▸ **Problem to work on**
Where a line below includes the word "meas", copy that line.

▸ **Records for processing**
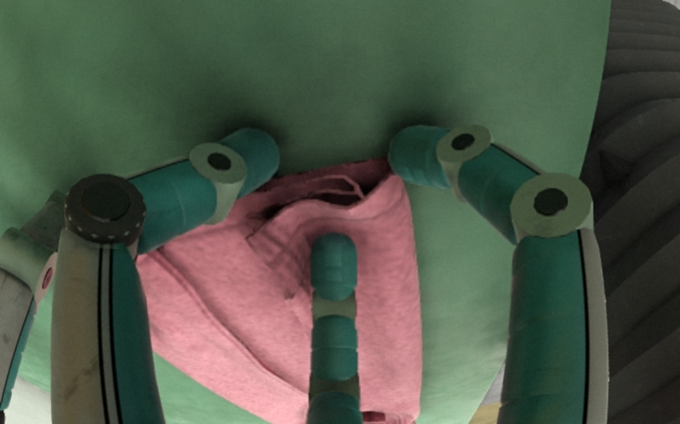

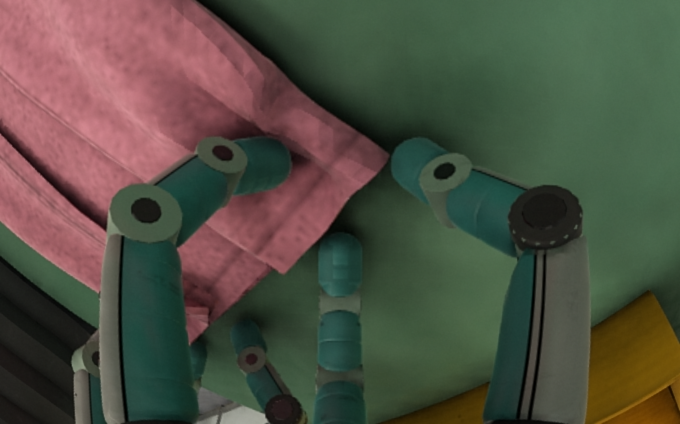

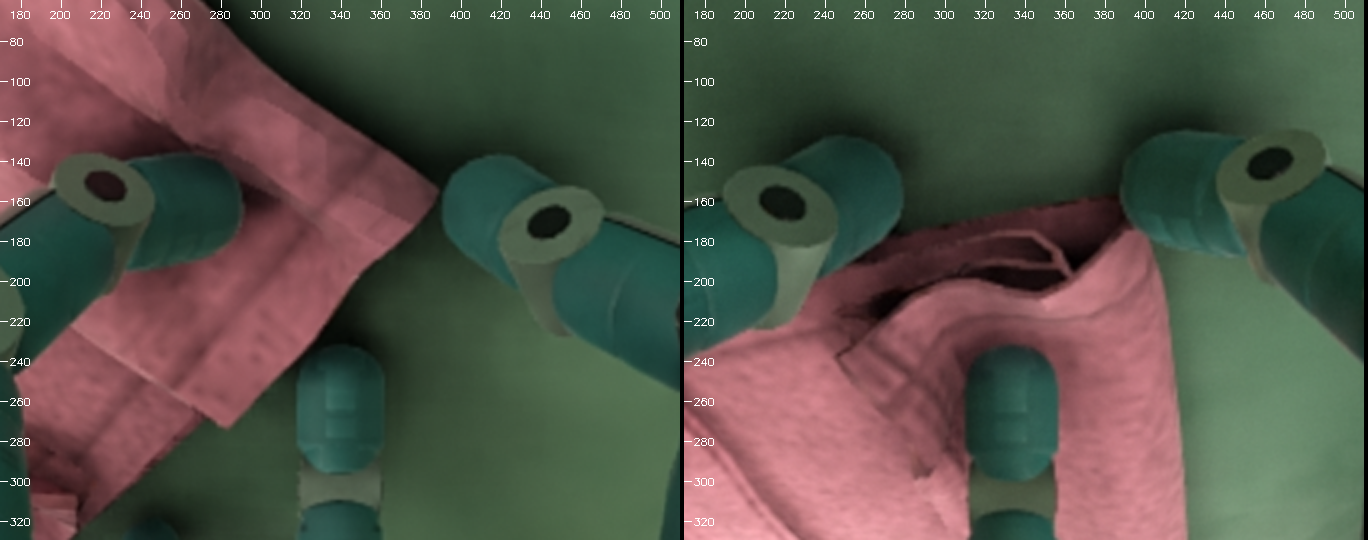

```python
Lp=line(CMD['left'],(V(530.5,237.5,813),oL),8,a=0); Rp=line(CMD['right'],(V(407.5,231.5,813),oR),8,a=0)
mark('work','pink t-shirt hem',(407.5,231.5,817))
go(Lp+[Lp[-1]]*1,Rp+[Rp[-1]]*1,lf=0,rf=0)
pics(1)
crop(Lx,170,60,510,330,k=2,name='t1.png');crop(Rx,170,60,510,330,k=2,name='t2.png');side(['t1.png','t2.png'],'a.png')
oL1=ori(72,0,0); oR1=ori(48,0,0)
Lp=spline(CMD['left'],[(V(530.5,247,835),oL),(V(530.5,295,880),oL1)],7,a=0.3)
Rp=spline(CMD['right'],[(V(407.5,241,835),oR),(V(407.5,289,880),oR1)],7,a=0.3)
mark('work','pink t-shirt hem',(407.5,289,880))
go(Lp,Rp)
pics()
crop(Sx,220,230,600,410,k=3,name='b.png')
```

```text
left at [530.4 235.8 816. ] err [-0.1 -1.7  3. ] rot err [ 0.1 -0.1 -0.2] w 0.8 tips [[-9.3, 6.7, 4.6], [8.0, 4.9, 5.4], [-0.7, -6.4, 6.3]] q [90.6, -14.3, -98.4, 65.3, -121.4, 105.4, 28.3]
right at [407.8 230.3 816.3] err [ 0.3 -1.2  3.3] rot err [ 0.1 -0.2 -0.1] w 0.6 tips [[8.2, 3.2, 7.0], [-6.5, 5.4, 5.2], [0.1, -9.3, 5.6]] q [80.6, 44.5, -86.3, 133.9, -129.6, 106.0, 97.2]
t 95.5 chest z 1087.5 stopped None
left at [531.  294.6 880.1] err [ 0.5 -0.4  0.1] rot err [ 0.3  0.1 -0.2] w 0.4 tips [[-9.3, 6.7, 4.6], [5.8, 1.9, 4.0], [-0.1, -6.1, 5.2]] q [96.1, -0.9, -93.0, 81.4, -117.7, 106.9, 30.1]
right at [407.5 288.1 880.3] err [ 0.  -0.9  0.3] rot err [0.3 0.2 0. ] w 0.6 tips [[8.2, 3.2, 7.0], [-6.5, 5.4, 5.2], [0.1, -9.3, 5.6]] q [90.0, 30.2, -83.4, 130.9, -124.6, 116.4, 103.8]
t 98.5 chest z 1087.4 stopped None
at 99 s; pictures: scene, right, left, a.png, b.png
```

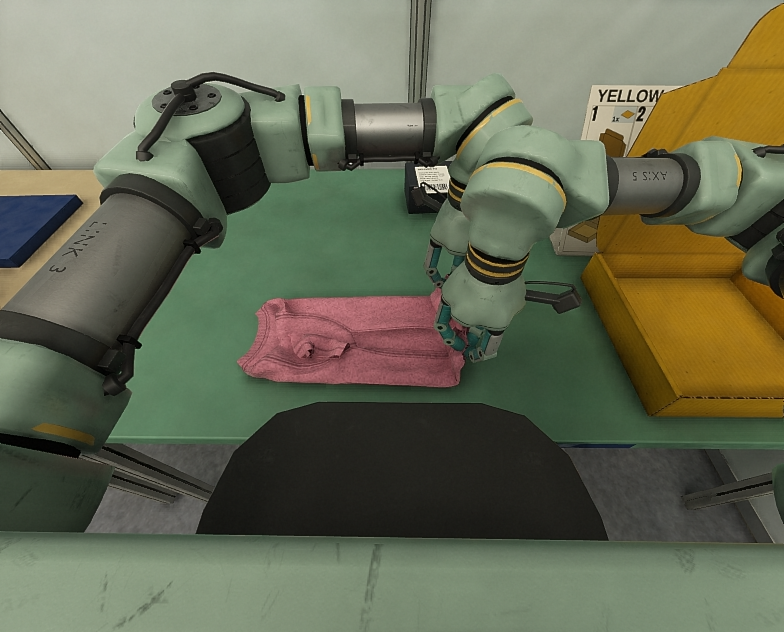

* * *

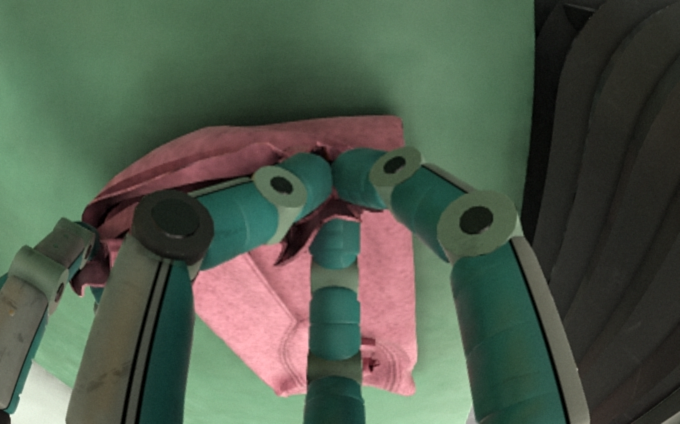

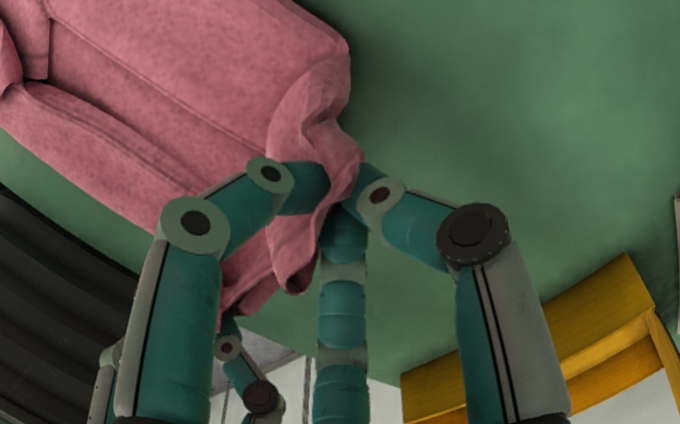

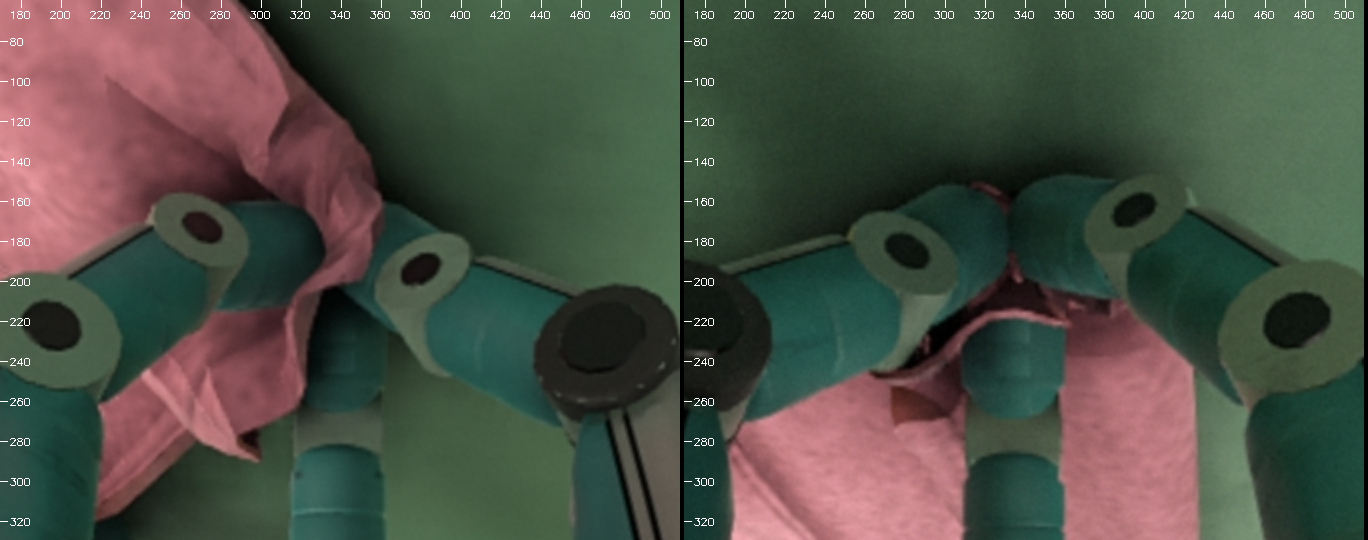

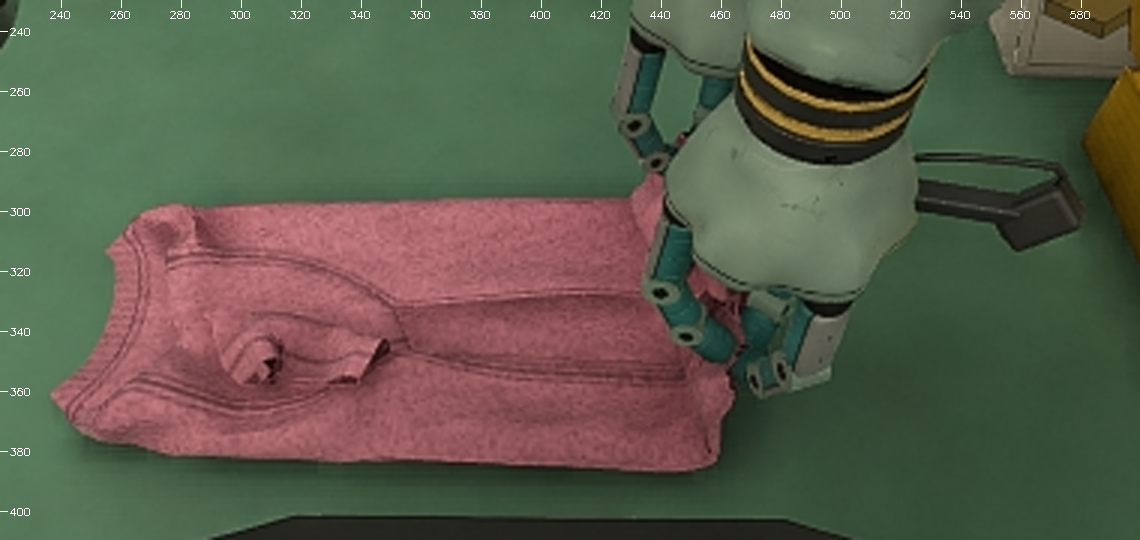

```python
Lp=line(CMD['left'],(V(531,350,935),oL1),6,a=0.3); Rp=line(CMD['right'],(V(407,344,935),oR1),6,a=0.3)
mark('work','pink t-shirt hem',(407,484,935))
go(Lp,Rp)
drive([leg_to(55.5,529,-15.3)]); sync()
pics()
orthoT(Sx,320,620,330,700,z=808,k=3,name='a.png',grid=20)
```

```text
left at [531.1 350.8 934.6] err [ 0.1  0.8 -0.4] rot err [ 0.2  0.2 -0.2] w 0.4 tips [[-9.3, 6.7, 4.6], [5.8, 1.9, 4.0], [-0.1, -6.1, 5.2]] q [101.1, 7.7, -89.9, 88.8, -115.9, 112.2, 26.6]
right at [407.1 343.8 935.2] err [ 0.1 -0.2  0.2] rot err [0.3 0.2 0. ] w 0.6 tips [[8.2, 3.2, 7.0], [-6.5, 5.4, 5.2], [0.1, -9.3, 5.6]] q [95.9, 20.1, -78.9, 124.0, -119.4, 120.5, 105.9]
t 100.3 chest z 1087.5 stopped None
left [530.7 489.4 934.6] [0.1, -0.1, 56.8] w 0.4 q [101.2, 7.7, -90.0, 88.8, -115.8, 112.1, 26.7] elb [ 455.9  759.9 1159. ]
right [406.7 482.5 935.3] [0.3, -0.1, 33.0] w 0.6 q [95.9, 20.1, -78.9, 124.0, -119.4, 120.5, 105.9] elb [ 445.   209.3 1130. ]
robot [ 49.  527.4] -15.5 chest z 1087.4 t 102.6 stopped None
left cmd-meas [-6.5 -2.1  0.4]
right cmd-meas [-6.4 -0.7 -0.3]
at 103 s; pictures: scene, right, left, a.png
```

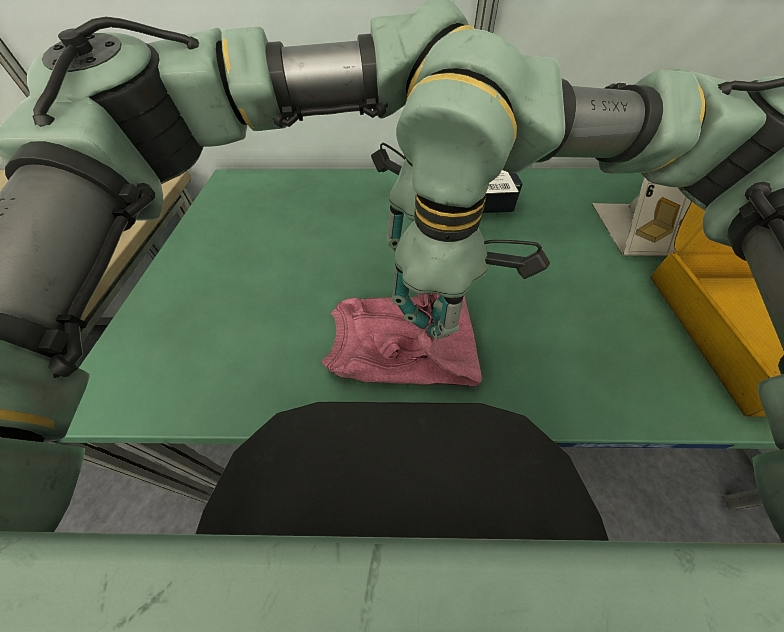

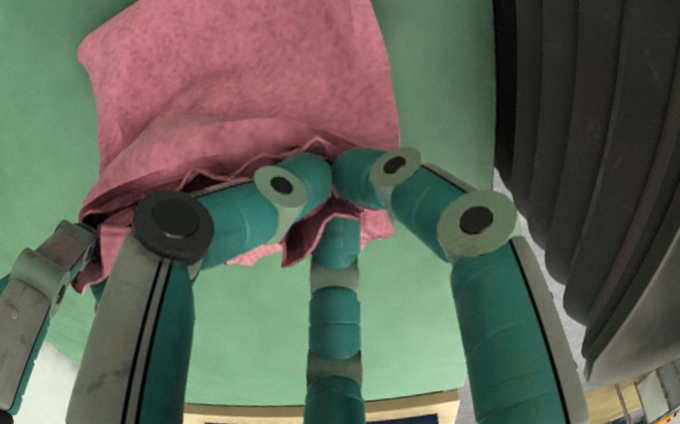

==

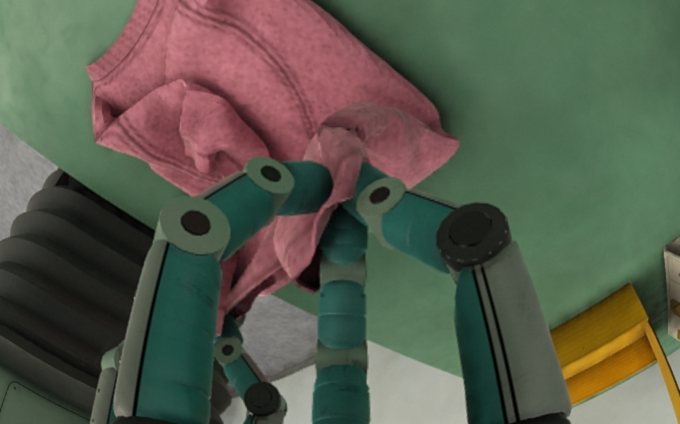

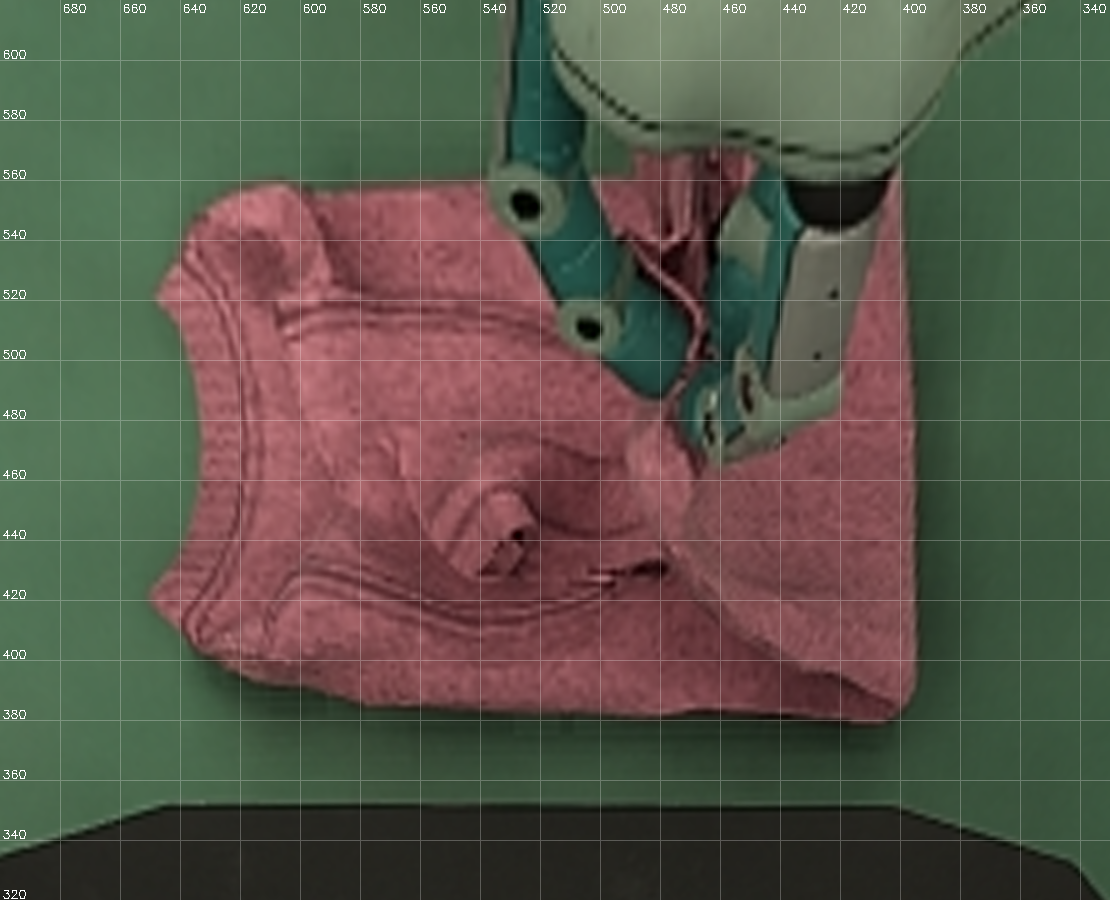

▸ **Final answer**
left cmd-meas [-6.5 -2.1  0.4]
right cmd-meas [-6.4 -0.7 -0.3]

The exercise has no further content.